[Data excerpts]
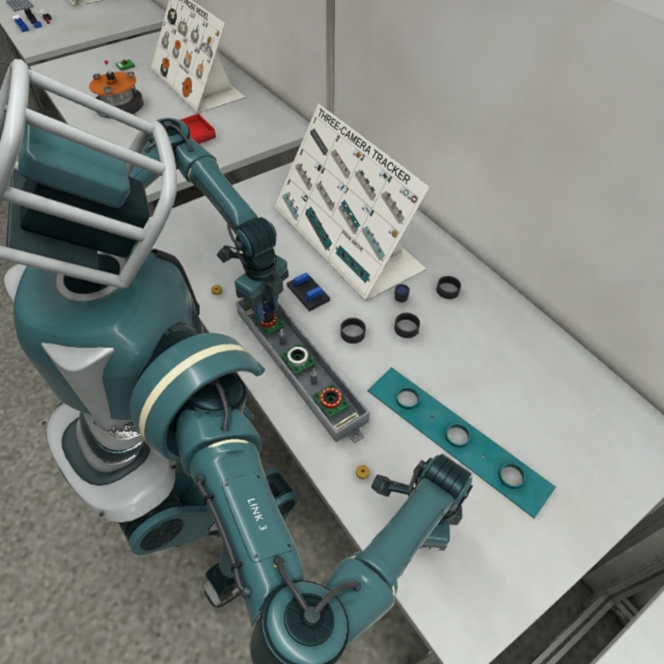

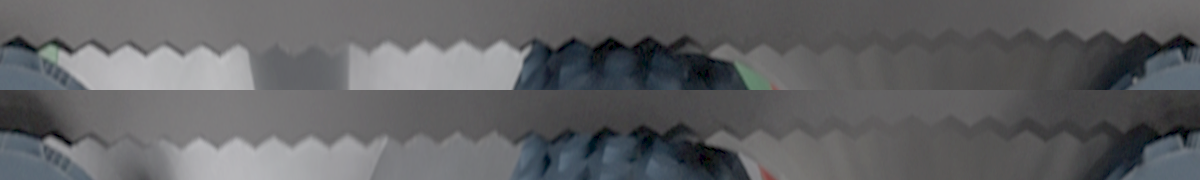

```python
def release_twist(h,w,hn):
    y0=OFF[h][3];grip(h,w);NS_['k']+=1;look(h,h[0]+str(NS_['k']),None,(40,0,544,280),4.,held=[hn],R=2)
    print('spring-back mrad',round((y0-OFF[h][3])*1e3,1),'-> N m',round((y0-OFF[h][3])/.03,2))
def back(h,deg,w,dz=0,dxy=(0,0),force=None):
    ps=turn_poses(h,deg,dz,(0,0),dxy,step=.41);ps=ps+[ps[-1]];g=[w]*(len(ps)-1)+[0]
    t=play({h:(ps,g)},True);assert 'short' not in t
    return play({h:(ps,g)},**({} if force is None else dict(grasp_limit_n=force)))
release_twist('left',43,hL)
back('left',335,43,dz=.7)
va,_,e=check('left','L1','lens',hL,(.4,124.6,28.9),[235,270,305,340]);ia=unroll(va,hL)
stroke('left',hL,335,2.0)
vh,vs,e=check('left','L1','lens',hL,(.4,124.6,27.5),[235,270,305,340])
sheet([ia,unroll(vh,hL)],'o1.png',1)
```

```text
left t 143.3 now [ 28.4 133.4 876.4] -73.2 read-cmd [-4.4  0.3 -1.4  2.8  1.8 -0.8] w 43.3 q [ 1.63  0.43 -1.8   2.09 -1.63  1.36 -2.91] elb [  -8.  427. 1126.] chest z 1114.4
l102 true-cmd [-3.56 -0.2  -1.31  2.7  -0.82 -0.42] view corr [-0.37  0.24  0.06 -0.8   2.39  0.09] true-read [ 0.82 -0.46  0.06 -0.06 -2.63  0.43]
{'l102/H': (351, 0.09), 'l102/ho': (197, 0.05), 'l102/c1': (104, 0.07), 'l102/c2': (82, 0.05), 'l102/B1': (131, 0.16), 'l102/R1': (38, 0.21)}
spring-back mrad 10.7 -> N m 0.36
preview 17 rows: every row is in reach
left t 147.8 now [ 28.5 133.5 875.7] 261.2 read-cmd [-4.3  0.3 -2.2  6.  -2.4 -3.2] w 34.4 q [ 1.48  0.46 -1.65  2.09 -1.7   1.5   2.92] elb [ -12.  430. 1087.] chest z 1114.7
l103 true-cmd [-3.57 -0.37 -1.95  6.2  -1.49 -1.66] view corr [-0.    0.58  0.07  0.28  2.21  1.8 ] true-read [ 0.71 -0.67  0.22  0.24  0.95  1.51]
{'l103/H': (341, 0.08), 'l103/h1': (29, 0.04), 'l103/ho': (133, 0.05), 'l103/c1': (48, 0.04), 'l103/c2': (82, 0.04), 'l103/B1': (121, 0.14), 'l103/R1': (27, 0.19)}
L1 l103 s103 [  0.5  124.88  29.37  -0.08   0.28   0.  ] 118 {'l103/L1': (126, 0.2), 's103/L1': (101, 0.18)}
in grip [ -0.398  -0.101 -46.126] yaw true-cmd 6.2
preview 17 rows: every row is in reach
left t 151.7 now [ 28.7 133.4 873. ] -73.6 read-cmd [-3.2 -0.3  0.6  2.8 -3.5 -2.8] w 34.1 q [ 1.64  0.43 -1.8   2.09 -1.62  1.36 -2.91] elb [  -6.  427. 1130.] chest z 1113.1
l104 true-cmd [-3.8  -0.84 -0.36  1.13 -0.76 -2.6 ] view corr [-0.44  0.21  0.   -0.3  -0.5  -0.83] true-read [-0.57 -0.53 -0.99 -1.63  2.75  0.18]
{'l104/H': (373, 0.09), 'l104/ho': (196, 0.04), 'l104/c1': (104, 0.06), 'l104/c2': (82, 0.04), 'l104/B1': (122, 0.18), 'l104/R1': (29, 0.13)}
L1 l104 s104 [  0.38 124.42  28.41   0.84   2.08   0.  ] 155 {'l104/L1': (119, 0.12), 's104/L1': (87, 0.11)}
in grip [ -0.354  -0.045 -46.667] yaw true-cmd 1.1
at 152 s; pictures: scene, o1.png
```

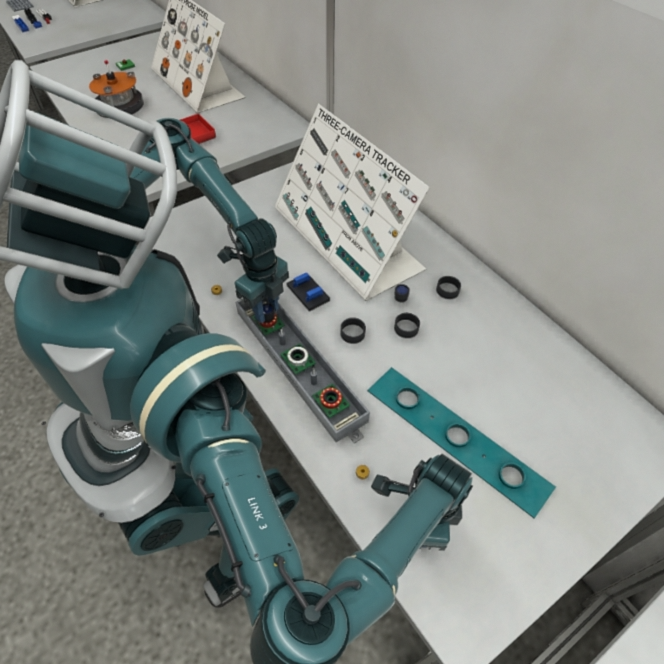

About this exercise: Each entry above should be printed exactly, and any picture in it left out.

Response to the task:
```python
def release_twist(h,w,hn):
    y0=OFF[h][3];grip(h,w);NS_['k']+=1;look(h,h[0]+str(NS_['k']),None,(40,0,544,280),4.,held=[hn],R=2)
    print('spring-back mrad',round((y0-OFF[h][3])*1e3,1),'-> N m',round((y0-OFF[h][3])/.03,2))
def back(h,deg,w,dz=0,dxy=(0,0),force=None):
    ps=turn_poses(h,deg,dz,(0,0),dxy,step=.41);ps=ps+[ps[-1]];g=[w]*(len(ps)-1)+[0]
    t=play({h:(ps,g)},True);assert 'short' not in t
    return play({h:(ps,g)},**({} if force is None else dict(grasp_limit_n=force)))
release_twist('left',43,hL)
back('left',335,43,dz=.7)
va,_,e=check('left','L1','lens',hL,(.4,124.6,28.9),[235,270,305,340]);ia=unroll(va,hL)
stroke('left',hL,335,2.0)
vh,vs,e=check('left','L1','lens',hL,(.4,124.6,27.5),[235,270,305,340])
sheet([ia,unroll(vh,hL)],'o1.png',1)
```

```text
left t 143.3 now [ 28.4 133.4 876.4] -73.2 read-cmd [-4.4  0.3 -1.4  2.8  1.8 -0.8] w 43.3 q [ 1.63  0.43 -1.8   2.09 -1.63  1.36 -2.91] elb [  -8.  427. 1126.] chest z 1114.4
l102 true-cmd [-3.56 -0.2  -1.31  2.7  -0.82 -0.42] view corr [-0.37  0.24  0.06 -0.8   2.39  0.09] true-read [ 0.82 -0.46  0.06 -0.06 -2.63  0.43]
{'l102/H': (351, 0.09), 'l102/ho': (197, 0.05), 'l102/c1': (104, 0.07), 'l102/c2': (82, 0.05), 'l102/B1': (131, 0.16), 'l102/R1': (38, 0.21)}
spring-back mrad 10.7 -> N m 0.36
preview 17 rows: every row is in reach
left t 147.8 now [ 28.5 133.5 875.7] 261.2 read-cmd [-4.3  0.3 -2.2  6.  -2.4 -3.2] w 34.4 q [ 1.48  0.46 -1.65  2.09 -1.7   1.5   2.92] elb [ -12.  430. 1087.] chest z 1114.7
l103 true-cmd [-3.57 -0.37 -1.95  6.2  -1.49 -1.66] view corr [-0.    0.58  0.07  0.28  2.21  1.8 ] true-read [ 0.71 -0.67  0.22  0.24  0.95  1.51]
{'l103/H': (341, 0.08), 'l103/h1': (29, 0.04), 'l103/ho': (133, 0.05), 'l103/c1': (48, 0.04), 'l103/c2': (82, 0.04), 'l103/B1': (121, 0.14), 'l103/R1': (27, 0.19)}
L1 l103 s103 [  0.5  124.88  29.37  -0.08   0.28   0.  ] 118 {'l103/L1': (126, 0.2), 's103/L1': (101, 0.18)}
in grip [ -0.398  -0.101 -46.126] yaw true-cmd 6.2
preview 17 rows: every row is in reach
left t 151.7 now [ 28.7 133.4 873. ] -73.6 read-cmd [-3.2 -0.3  0.6  2.8 -3.5 -2.8] w 34.1 q [ 1.64  0.43 -1.8   2.09 -1.62  1.36 -2.91] elb [  -6.  427. 1130.] chest z 1113.1
l104 true-cmd [-3.8  -0.84 -0.36  1.13 -0.76 -2.6 ] view corr [-0.44  0.21  0.   -0.3  -0.5  -0.83] true-read [-0.57 -0.53 -0.99 -1.63  2.75  0.18]
{'l104/H': (373, 0.09), 'l104/ho': (196, 0.04), 'l104/c1': (104, 0.06), 'l104/c2': (82, 0.04), 'l104/B1': (122, 0.18), 'l104/R1': (29, 0.13)}
L1 l104 s104 [  0.38 124.42  28.41   0.84   2.08   0.  ] 155 {'l104/L1': (119, 0.12), 's104/L1': (87, 0.11)}
in grip [ -0.354  -0.045 -46.667] yaw true-cmd 1.1
at 152 s; pictures: scene, o1.png
```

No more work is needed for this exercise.